Firstly they are intermittent, producing zero power when winds drops or sunlight fails.

Secondly, green energy is dilute so the collection area must be huge. Both solar panels and wind turbines are old technologies and now close to collecting the maximum energy from a given land area of wind and sun, so limited technology gains are possible. Wind turbines generate nothing from gentle breezes and must shut down in gales. To collect more energy the green twins must collect from greater areas using a widespread scatter of panels and towers connected by a fragile network of roads and transmission lines. This expensive, extensive but flimsy system is far more susceptible to damage from cyclones, hail, snow, lightning, bushfire, flood and sabotage than a big, well-built, centrally-located, well-maintained traditional power station with strong walls, a roof and lightning protection. Green energy also requires far more investment in transmission lines and inter-connectors that consumers must pay for, and the energy transmission losses are greater.

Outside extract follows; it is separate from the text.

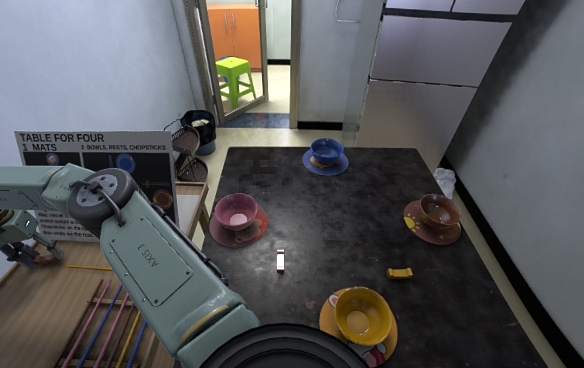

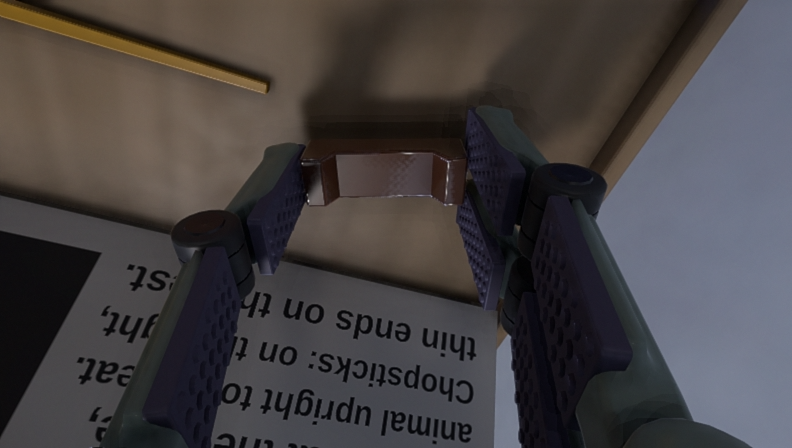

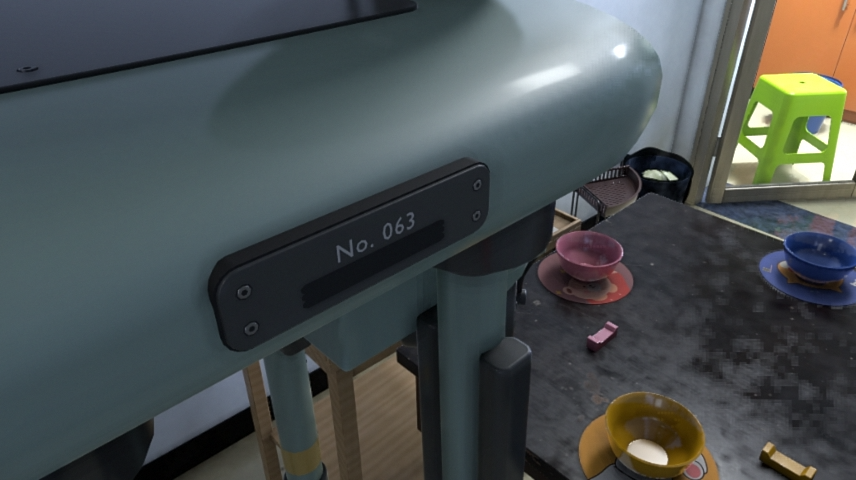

Thirdly, green energy is like a virus in a distribution network.

When the sun shines, solar energy floods the network, causing energy prices to plummet. Coal and gas plants are forced to operate at a cash loss or shut down. Erratic winds make this problem worse as they are less predictable and changes can be quicker. But when all green energy fails suddenly, like in an evening peak demand period after a still cold sunset, coal cannot ramp up quickly unless it has been kept on standby with boilers hot, waiting for an opportunity to generate some positive cash flow. Gas and hydro can fire up swiftly but who wants to own/build/maintain an expensive fair-dinkum power station that operates intermittently?

Currently hydro, or stop-start gas turbines on standby, or coal generators fired up but not generating are keeping Australian lights on during green energy blackouts. But no one will build new reliable generators to operate part-time. Soon we will have day-time where there is heaps of electricity producing no profit for any generator, and night-time when electricity prices will soar and blackouts will threaten.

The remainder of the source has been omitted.